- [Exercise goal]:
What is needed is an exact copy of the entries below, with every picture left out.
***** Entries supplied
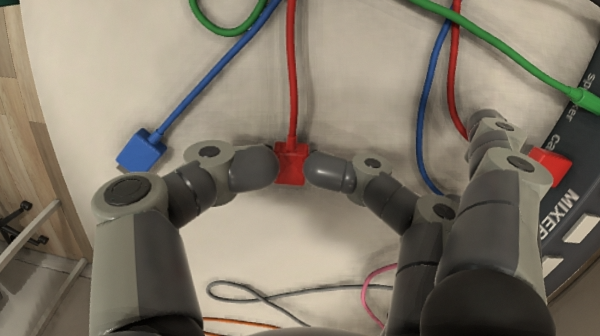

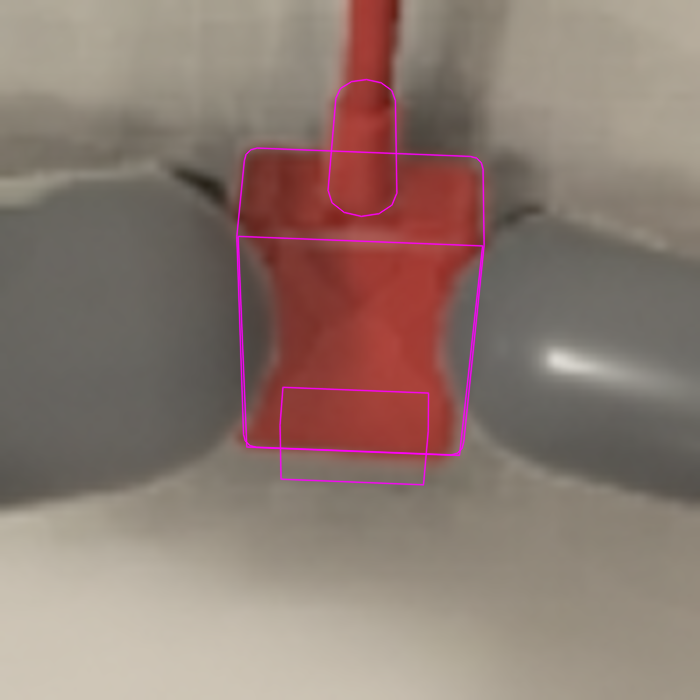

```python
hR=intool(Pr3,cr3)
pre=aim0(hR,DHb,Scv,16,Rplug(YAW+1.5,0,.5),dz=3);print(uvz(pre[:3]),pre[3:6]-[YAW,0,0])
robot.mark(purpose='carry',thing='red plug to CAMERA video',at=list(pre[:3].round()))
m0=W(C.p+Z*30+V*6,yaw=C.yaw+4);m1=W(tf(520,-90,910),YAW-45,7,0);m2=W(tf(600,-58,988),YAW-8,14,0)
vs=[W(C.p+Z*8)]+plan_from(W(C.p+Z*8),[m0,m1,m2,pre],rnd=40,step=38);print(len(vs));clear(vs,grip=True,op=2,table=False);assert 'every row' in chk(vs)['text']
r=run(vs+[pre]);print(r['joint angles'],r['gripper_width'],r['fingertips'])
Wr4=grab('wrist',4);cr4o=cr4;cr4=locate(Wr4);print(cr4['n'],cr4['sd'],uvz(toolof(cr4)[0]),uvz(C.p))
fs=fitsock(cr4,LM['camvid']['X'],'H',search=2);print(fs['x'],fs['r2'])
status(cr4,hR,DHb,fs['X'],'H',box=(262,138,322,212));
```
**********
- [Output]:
```python
hR=intool(Pr3,cr3)
pre=aim0(hR,DHb,Scv,16,Rplug(YAW+1.5,0,.5),dz=3);print(uvz(pre[:3]),pre[3:6]-[YAW,0,0])
robot.mark(purpose='carry',thing='red plug to CAMERA video',at=list(pre[:3].round()))
m0=W(C.p+Z*30+V*6,yaw=C.yaw+4);m1=W(tf(520,-90,910),YAW-45,7,0);m2=W(tf(600,-58,988),YAW-8,14,0)
vs=[W(C.p+Z*8)]+plan_from(W(C.p+Z*8),[m0,m1,m2,pre],rnd=40,step=38);print(len(vs));clear(vs,grip=True,op=2,table=False);assert 'every row' in chk(vs)['text']
r=run(vs+[pre]);print(r['joint angles'],r['gripper_width'],r['fingertips'])
Wr4=grab('wrist',4);cr4o=cr4;cr4=locate(Wr4);print(cr4['n'],cr4['sd'],uvz(toolof(cr4)[0]),uvz(C.p))
fs=fitsock(cr4,LM['camvid']['X'],'H',search=2);print(fs['x'],fs['r2'])
status(cr4,hR,DHb,fs['X'],'H',box=(262,138,322,212));
```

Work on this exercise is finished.